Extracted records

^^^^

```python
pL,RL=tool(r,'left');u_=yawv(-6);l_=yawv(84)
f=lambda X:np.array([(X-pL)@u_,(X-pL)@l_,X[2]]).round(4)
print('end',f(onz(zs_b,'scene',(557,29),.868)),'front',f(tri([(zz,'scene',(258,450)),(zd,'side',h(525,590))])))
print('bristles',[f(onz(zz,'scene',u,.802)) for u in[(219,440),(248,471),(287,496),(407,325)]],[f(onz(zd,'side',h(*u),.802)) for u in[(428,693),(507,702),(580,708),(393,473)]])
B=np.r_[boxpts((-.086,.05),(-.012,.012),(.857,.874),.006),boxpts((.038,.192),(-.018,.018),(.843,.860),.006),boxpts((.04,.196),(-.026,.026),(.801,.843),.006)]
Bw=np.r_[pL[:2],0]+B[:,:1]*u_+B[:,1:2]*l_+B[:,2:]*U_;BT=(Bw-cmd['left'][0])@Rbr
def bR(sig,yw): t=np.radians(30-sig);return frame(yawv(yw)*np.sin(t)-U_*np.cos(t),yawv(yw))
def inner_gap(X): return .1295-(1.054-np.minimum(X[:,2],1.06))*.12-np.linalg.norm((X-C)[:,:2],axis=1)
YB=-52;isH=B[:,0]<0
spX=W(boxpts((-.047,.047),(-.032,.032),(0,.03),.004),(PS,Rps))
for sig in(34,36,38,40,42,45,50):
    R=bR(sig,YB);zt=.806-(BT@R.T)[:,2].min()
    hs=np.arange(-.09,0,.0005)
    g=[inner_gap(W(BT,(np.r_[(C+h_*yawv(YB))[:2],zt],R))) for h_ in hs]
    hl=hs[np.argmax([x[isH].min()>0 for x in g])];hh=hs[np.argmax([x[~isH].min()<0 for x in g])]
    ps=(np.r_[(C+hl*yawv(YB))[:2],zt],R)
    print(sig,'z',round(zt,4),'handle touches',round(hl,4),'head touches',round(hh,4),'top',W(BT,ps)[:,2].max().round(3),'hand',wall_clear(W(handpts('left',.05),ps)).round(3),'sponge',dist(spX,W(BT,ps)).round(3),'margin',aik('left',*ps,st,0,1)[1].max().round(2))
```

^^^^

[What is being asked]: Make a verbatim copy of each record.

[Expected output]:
```python
pL,RL=tool(r,'left');u_=yawv(-6);l_=yawv(84)
f=lambda X:np.array([(X-pL)@u_,(X-pL)@l_,X[2]]).round(4)
print('end',f(onz(zs_b,'scene',(557,29),.868)),'front',f(tri([(zz,'scene',(258,450)),(zd,'side',h(525,590))])))
print('bristles',[f(onz(zz,'scene',u,.802)) for u in[(219,440),(248,471),(287,496),(407,325)]],[f(onz(zd,'side',h(*u),.802)) for u in[(428,693),(507,702),(580,708),(393,473)]])
B=np.r_[boxpts((-.086,.05),(-.012,.012),(.857,.874),.006),boxpts((.038,.192),(-.018,.018),(.843,.860),.006),boxpts((.04,.196),(-.026,.026),(.801,.843),.006)]
Bw=np.r_[pL[:2],0]+B[:,:1]*u_+B[:,1:2]*l_+B[:,2:]*U_;BT=(Bw-cmd['left'][0])@Rbr
def bR(sig,yw): t=np.radians(30-sig);return frame(yawv(yw)*np.sin(t)-U_*np.cos(t),yawv(yw))
def inner_gap(X): return .1295-(1.054-np.minimum(X[:,2],1.06))*.12-np.linalg.norm((X-C)[:,:2],axis=1)
YB=-52;isH=B[:,0]<0
spX=W(boxpts((-.047,.047),(-.032,.032),(0,.03),.004),(PS,Rps))
for sig in(34,36,38,40,42,45,50):
    R=bR(sig,YB);zt=.806-(BT@R.T)[:,2].min()
    hs=np.arange(-.09,0,.0005)
    g=[inner_gap(W(BT,(np.r_[(C+h_*yawv(YB))[:2],zt],R))) for h_ in hs]
    hl=hs[np.argmax([x[isH].min()>0 for x in g])];hh=hs[np.argmax([x[~isH].min()<0 for x in g])]
    ps=(np.r_[(C+hl*yawv(YB))[:2],zt],R)
    print(sig,'z',round(zt,4),'handle touches',round(hl,4),'head touches',round(hh,4),'top',W(BT,ps)[:,2].max().round(3),'hand',wall_clear(W(handpts('left',.05),ps)).round(3),'sponge',dist(spX,W(BT,ps)).round(3),'margin',aik('left',*ps,st,0,1)[1].max().round(2))
```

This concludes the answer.